Diversity and Inclusion and Getting Assaulted in Target: Has the Pendulum Swung Too Far the Other Way?
I was shopping with my wife at a Target store in Brooklyn, NY yesterday on Flatbush Ave. As we were headed out, my wife went to the checkout line to pay and I headed to the restroom. We were perhaps 25 feet from security at the front of the store. A women with a shopping cart at an angle going the “wrong way” blocked my natural path so I went in the opposite lane of shopper traffic. I attempted to pass two African American men in the other “lane” by going all the way to the outside. I don’t believe I was going fast and believe there was a fair amount for room for everyone to fit-but as I passed them, one of the men quickly raised one of his elbows like a weapon and thrust it quickly and forcefully into my nose, breaking it in two places. The assailant yelled something at me, but I was so dazed and my glasses were askew and there was blood in my mouth that I couldn’t hear what he said.
I headed to security at the front of the store by the escalator to report the incident and my assailant turned the other way and went shopping in the store. I reported the incident to security (African American) as to what had happened and that my assailant was still in the store and what he looked like. There were several other Target employees who appeared (all African American). They told me they couldn’t do anything and that I should call 911, which I did as my nose bled heavily. They looked disinterested at best. They didn’t ask me to identify my assailant who was still in store or what happened and whether there was any altercation or any who/what/where/why about the incident.

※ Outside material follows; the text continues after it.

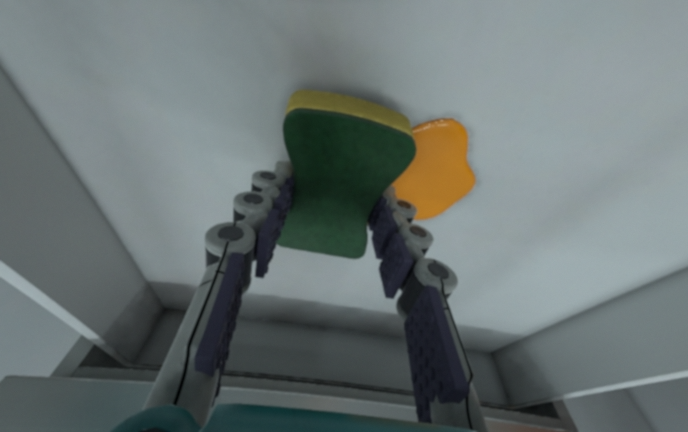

While I was with security, I saw the other man that was with my assailant and he stopped briefly to talk with us. He knew the assailant. At this point, my wife was with me as were several other women from the community. We tried to get security to stop and question the other man-but they wouldn’t do it. Finally, the assailant himself appeared again as he was walking out of the store. I pointed him out to security, but they just ignored me. They said that this was solely a police issue and that they wouldn’t get involved. The police showed up and took a statement, they checked the security footage and verified it was an assault and then they left. I don’t believe they even questioned Target security. Unfortunately, I should have been even more vocal and made a scene-but I was dazed with a broken nose and wasn’t feeling well. I blacked out not long after the paramedics arrived.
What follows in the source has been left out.